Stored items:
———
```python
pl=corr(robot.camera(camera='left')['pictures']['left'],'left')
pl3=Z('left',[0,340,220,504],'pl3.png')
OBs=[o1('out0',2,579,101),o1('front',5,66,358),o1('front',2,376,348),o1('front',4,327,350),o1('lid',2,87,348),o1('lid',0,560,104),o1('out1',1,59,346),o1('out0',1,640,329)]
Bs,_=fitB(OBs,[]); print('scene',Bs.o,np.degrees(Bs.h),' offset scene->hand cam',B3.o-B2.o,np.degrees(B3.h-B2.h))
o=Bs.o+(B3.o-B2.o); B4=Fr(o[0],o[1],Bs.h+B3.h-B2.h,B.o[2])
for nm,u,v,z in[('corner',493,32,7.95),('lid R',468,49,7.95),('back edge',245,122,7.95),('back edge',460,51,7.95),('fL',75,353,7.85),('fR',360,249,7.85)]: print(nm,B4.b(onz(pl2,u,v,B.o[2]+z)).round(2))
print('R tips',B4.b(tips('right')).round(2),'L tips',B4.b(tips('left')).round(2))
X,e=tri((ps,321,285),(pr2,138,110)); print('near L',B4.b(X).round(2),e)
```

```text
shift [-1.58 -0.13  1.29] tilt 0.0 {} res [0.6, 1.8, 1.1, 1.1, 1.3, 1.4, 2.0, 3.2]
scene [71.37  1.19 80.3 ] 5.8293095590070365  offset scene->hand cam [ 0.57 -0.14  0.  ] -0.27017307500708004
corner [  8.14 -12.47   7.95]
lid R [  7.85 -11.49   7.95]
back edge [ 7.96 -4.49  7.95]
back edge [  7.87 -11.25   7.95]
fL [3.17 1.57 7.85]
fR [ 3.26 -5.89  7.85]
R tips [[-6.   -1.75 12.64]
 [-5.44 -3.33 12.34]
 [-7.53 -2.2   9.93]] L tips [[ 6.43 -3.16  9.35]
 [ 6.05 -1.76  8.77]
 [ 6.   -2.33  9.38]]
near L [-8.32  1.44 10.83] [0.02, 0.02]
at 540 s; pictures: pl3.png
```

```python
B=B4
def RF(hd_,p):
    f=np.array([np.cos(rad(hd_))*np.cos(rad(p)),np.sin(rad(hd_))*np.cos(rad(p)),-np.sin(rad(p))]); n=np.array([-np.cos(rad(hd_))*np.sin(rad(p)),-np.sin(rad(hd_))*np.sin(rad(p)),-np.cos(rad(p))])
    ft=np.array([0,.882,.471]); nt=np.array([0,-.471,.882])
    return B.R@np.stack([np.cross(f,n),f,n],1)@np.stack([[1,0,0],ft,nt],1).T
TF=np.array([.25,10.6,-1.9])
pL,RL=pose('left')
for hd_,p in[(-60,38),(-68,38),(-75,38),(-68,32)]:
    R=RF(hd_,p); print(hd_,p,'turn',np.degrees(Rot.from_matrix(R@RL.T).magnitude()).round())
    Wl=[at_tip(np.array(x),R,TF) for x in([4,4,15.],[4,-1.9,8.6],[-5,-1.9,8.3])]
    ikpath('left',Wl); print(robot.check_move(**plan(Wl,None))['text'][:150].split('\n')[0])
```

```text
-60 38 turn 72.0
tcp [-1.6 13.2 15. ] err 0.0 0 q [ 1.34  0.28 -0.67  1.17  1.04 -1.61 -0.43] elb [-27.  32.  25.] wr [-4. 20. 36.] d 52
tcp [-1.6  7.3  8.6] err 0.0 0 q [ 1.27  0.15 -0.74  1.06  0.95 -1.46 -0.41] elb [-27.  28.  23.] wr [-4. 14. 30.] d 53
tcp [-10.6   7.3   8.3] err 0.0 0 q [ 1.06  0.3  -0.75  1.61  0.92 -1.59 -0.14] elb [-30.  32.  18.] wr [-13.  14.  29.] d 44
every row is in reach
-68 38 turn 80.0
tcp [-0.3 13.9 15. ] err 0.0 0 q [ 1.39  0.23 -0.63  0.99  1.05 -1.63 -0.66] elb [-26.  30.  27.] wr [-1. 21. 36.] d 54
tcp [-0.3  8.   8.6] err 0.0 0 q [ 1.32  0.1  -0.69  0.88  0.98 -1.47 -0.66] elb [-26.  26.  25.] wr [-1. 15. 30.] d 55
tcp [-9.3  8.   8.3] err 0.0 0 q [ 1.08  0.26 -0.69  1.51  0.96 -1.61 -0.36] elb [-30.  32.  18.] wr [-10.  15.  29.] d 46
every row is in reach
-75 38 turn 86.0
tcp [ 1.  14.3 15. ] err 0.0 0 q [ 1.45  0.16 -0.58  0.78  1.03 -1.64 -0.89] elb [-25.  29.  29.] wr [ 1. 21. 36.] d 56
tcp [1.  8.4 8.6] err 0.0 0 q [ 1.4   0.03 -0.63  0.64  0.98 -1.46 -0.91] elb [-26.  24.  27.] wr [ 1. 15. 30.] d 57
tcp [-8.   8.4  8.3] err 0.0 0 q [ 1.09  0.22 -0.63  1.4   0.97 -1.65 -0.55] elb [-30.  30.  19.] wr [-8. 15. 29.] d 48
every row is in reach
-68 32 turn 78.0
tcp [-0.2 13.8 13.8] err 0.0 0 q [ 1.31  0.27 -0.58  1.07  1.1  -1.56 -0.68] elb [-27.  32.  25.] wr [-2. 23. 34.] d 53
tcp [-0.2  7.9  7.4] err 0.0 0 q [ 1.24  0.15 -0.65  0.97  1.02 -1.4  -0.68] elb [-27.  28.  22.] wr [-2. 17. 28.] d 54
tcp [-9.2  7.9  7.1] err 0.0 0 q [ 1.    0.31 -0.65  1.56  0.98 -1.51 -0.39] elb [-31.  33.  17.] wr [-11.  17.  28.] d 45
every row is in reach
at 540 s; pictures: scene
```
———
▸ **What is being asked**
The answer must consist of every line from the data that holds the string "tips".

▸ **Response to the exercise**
print('R tips',B4.b(tips('right')).round(2),'L tips',B4.b(tips('left')).round(2))
R tips [[-6.   -1.75 12.64]
 [-7.53 -2.2   9.93]] L tips [[ 6.43 -3.16  9.35]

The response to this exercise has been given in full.